よくよく話を聞くとその店は、あの有名な精肉卸「ヤザワミート」が手がける目黒の焼肉店。肉汁溢れるハンバーグが代名詞の世界中にもファンがいる五反田「ミート矢澤」に、グルメバーガーファン垂涎の恵比寿「BLACOWS」、そして食通にはおなじみの白金「今福」…当然、黒毛和牛の名手が手がける焼肉の店「焼肉稲田」にも期待が膨らみました。

「特にワインとのペアリングを試してみたい3品があるから」ということで、そのメニューに合いそうな3本のワインを厳選。店にBYOで楽しむことを伝えつつ、予約も完了。

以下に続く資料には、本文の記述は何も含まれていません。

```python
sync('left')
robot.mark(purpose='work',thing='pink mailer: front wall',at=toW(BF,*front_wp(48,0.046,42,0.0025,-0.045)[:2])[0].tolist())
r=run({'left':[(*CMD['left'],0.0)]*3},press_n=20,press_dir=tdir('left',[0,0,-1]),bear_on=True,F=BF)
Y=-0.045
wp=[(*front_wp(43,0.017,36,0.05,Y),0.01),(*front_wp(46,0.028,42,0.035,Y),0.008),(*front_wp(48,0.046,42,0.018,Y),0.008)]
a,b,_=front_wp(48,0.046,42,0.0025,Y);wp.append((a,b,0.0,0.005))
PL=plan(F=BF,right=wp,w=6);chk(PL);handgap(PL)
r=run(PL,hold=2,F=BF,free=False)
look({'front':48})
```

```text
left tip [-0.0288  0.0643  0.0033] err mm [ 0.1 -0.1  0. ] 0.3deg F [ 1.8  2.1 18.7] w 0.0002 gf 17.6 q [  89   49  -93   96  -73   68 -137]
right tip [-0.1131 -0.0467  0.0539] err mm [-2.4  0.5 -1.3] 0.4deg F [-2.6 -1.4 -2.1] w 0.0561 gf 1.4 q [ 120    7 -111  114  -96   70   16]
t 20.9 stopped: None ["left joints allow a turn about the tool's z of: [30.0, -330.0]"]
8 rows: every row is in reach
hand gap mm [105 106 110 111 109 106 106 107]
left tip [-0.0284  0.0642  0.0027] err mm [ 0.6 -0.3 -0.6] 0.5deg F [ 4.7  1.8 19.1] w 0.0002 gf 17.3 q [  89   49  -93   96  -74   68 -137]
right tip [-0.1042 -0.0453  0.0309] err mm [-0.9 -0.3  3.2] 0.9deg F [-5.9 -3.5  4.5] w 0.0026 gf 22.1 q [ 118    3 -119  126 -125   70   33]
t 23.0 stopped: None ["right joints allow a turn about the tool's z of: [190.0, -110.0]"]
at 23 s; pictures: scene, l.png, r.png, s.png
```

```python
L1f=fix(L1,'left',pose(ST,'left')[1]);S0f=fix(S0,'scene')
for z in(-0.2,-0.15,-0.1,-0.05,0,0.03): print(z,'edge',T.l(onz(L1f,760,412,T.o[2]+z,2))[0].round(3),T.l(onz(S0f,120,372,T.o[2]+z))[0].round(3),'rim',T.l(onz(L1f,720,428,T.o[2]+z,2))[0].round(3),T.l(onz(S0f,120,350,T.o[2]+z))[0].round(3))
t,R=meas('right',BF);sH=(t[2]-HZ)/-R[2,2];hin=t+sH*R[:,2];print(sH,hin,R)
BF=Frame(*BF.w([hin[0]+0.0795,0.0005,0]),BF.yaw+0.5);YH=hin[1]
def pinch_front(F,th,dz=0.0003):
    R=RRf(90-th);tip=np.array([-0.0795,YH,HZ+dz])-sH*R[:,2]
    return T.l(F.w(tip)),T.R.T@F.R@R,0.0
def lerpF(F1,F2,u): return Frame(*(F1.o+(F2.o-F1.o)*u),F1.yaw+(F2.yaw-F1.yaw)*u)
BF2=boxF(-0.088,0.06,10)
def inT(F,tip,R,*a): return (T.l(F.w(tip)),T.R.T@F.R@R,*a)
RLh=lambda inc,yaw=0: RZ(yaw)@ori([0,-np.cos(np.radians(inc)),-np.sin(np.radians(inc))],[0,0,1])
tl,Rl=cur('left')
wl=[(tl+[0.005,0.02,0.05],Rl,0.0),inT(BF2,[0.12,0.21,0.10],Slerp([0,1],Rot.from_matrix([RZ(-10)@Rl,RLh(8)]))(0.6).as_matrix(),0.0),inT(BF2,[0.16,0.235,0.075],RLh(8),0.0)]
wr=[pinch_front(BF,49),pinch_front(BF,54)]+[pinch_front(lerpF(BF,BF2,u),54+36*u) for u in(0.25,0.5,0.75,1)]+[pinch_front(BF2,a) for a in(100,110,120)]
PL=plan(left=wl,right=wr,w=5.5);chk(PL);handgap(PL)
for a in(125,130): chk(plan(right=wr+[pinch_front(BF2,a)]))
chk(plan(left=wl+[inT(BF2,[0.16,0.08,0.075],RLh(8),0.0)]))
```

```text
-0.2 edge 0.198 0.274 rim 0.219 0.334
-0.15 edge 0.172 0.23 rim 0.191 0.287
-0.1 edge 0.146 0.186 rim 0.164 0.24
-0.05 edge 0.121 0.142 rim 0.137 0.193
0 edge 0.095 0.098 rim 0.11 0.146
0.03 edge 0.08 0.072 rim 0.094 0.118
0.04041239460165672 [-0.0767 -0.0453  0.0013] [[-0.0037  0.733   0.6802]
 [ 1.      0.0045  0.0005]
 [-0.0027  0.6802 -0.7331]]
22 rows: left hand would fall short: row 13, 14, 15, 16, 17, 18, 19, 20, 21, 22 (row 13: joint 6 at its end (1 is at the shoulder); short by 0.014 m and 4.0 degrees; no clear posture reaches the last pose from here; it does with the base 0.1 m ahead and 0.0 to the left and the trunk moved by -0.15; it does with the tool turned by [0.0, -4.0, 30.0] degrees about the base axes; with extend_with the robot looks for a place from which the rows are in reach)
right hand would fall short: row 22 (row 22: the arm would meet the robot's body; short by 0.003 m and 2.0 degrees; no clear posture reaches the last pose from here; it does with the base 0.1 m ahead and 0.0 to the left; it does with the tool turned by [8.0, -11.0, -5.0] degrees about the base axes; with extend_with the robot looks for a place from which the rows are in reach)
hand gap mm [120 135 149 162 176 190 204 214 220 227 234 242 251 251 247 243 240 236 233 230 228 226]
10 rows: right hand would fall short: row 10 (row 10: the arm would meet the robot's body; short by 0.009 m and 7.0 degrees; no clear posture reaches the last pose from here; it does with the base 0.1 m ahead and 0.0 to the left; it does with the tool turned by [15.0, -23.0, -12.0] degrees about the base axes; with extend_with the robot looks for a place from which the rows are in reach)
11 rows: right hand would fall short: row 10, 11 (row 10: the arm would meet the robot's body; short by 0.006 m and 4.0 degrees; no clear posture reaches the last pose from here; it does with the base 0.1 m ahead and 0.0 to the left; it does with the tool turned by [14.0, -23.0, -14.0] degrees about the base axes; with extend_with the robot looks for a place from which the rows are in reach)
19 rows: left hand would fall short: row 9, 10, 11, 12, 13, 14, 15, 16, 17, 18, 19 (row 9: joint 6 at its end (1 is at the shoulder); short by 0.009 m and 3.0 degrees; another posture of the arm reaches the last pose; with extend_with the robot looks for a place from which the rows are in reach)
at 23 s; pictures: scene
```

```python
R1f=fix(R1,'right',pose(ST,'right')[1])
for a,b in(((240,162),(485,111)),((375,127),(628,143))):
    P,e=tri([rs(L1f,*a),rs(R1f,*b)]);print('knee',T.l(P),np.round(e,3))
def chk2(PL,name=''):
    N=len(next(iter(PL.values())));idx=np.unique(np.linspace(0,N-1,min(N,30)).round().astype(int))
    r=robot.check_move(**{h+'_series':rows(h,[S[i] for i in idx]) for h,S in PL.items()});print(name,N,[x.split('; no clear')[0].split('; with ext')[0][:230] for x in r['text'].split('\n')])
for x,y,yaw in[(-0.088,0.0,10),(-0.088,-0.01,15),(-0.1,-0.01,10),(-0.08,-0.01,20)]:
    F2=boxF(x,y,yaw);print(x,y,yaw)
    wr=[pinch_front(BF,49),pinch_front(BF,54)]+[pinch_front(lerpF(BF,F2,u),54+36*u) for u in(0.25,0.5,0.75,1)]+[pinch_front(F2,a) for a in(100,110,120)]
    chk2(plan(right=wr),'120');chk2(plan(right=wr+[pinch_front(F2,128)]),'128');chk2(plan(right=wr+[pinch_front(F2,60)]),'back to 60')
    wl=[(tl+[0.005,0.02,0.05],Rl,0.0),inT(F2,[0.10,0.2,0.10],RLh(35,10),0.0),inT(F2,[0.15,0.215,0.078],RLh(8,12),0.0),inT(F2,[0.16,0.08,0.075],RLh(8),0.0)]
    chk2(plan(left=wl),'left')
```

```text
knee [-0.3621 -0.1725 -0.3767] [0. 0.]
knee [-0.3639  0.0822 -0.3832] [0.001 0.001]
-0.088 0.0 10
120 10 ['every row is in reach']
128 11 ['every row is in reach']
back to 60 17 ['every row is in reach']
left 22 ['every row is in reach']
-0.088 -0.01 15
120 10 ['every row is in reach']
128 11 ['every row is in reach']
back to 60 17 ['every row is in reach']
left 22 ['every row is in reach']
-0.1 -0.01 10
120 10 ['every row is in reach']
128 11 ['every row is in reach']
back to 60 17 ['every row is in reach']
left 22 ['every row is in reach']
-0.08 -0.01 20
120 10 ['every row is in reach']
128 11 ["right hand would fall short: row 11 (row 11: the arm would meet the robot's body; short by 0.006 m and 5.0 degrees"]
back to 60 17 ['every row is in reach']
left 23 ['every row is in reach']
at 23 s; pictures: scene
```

編集部メンバーで、“焼肉×ワイン”の探求へ向かいました。

BYO(ワインの持ち込み)の基本については、こちらをぜひ参照してください。

【飲食店へのワインの持ち込み】基本のキ
【飲食店へのワインの持ち込み】10の質問、徹底的に答えます!

本記事で記されているBYO体験は、緊急事態宣言が解除されていた2021年4月に十分な感染防止対策のもと、行われました。本記事は、心ゆくまでBYOを楽しめる機会に備え、参考にしていただければ幸いです。

目黒駅から徒歩2分。“大人カジュアル”な焼肉店へ

目黒駅東口のロータリーを越え、一本細い通りを入ると、その先に看板を発見!有名なラーメン店がある建物の2Fに「焼肉稲田」はありました。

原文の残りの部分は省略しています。